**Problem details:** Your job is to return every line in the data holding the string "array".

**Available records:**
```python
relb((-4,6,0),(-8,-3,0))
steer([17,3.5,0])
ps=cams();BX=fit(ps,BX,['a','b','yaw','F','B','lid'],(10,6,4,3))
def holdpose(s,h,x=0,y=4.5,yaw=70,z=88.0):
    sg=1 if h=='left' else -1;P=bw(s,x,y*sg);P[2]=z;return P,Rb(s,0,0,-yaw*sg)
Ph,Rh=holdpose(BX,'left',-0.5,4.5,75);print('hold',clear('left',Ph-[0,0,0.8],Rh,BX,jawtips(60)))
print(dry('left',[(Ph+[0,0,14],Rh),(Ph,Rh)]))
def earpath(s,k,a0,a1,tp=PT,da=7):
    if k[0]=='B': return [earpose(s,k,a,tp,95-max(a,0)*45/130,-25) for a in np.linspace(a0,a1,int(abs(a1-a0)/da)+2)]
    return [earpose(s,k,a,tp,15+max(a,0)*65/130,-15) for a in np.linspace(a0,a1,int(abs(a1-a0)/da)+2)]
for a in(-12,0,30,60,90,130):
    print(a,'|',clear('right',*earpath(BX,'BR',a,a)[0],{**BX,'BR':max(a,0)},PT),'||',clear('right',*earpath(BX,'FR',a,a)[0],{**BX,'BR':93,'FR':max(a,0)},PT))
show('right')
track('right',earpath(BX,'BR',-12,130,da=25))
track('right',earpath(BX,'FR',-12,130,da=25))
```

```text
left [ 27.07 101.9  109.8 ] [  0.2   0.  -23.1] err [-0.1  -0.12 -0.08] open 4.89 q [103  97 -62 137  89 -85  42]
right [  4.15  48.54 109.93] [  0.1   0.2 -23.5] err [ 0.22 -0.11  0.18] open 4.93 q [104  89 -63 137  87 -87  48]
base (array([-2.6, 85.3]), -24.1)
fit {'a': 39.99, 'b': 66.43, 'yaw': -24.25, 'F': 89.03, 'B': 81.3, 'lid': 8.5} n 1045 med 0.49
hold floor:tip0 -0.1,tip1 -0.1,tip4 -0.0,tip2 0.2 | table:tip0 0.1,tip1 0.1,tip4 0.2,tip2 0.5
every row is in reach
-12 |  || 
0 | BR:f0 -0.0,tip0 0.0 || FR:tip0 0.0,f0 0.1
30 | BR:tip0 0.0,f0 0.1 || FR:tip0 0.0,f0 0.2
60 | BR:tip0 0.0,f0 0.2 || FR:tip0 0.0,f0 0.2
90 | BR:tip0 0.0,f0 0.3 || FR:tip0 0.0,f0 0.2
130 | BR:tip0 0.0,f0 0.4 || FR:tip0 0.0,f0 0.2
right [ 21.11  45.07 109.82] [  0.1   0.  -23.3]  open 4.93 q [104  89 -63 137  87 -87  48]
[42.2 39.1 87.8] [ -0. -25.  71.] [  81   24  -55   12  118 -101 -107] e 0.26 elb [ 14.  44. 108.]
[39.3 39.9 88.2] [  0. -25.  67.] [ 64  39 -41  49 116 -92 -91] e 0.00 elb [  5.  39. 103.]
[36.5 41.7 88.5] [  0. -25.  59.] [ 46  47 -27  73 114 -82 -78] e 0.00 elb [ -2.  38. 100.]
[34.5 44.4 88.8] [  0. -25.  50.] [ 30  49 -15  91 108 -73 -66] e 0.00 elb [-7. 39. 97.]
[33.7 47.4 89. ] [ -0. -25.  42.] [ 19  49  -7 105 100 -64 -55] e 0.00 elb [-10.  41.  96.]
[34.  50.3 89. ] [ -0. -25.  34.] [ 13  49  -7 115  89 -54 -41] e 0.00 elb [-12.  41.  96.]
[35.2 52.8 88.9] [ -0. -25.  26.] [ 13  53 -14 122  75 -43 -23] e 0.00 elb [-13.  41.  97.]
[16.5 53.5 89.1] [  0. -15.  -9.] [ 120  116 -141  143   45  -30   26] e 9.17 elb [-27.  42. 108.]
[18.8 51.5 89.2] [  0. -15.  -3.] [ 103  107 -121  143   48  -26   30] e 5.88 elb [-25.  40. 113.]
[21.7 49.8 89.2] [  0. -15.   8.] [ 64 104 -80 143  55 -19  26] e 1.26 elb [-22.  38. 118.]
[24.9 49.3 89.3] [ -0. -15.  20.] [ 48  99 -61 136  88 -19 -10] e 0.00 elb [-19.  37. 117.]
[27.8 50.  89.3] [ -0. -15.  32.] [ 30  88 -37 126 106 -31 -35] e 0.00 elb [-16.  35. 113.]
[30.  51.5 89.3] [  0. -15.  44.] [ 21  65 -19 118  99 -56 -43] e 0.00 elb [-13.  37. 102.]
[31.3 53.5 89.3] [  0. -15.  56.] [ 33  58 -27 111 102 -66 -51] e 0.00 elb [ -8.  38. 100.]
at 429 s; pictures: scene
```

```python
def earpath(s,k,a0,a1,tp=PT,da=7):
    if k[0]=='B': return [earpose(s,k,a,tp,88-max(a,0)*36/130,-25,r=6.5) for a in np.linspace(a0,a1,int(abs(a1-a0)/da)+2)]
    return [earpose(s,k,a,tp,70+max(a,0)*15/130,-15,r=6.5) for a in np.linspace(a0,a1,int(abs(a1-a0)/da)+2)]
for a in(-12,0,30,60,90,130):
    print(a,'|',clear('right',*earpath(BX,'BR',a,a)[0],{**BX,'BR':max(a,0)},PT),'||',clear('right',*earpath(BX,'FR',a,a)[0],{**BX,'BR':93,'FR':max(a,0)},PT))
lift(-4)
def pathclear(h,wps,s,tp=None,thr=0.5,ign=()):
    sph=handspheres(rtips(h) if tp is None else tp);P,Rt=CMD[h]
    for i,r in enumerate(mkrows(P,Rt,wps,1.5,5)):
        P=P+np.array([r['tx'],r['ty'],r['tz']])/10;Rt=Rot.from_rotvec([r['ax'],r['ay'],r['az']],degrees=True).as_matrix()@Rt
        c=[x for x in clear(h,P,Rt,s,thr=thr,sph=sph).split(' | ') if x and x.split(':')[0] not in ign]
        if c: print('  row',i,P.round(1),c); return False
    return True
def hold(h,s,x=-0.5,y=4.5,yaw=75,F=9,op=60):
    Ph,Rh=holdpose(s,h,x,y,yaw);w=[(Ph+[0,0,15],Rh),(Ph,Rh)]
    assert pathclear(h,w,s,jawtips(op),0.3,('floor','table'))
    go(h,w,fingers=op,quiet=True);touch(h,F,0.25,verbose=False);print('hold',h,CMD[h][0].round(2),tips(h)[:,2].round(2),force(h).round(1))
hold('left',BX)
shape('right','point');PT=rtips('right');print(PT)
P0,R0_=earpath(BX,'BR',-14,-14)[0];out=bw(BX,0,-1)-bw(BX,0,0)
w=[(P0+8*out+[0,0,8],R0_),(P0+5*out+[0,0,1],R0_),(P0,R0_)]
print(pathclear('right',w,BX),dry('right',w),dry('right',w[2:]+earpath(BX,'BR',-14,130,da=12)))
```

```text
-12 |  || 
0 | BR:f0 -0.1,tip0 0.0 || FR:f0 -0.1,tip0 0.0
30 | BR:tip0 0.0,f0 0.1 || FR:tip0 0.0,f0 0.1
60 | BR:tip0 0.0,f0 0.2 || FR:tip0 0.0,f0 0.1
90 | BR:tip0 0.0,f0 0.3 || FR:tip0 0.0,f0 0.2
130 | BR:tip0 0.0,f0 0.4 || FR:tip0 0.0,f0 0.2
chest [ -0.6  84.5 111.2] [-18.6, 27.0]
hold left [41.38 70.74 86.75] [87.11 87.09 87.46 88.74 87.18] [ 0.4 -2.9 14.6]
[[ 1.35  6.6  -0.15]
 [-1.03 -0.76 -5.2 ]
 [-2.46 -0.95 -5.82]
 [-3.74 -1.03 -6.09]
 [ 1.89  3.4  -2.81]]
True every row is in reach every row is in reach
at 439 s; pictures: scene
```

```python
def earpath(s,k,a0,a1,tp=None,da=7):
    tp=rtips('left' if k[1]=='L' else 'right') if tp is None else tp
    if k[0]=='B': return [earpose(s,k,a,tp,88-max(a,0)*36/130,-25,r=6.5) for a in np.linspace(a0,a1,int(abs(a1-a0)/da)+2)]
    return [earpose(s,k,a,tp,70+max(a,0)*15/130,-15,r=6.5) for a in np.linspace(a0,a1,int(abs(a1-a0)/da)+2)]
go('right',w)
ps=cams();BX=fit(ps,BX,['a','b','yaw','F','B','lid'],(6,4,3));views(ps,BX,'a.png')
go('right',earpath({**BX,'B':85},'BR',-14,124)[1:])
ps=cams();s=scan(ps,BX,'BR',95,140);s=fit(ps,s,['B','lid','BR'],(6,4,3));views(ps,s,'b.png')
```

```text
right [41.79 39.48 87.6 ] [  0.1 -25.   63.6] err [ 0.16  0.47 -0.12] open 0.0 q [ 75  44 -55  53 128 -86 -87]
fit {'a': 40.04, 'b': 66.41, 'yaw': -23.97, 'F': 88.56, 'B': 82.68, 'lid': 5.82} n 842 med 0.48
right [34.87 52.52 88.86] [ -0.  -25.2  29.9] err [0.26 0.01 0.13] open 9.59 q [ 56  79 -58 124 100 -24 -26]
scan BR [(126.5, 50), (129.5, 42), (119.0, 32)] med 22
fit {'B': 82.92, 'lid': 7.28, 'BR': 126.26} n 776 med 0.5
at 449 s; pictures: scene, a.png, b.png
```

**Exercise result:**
base (array([-2.6, 85.3]), -24.1)
        P=P+np.array([r['tx'],r['ty'],r['tz']])/10;Rt=Rot.from_rotvec([r['ax'],r['ay'],r['az']],degrees=True).as_matrix()@Rt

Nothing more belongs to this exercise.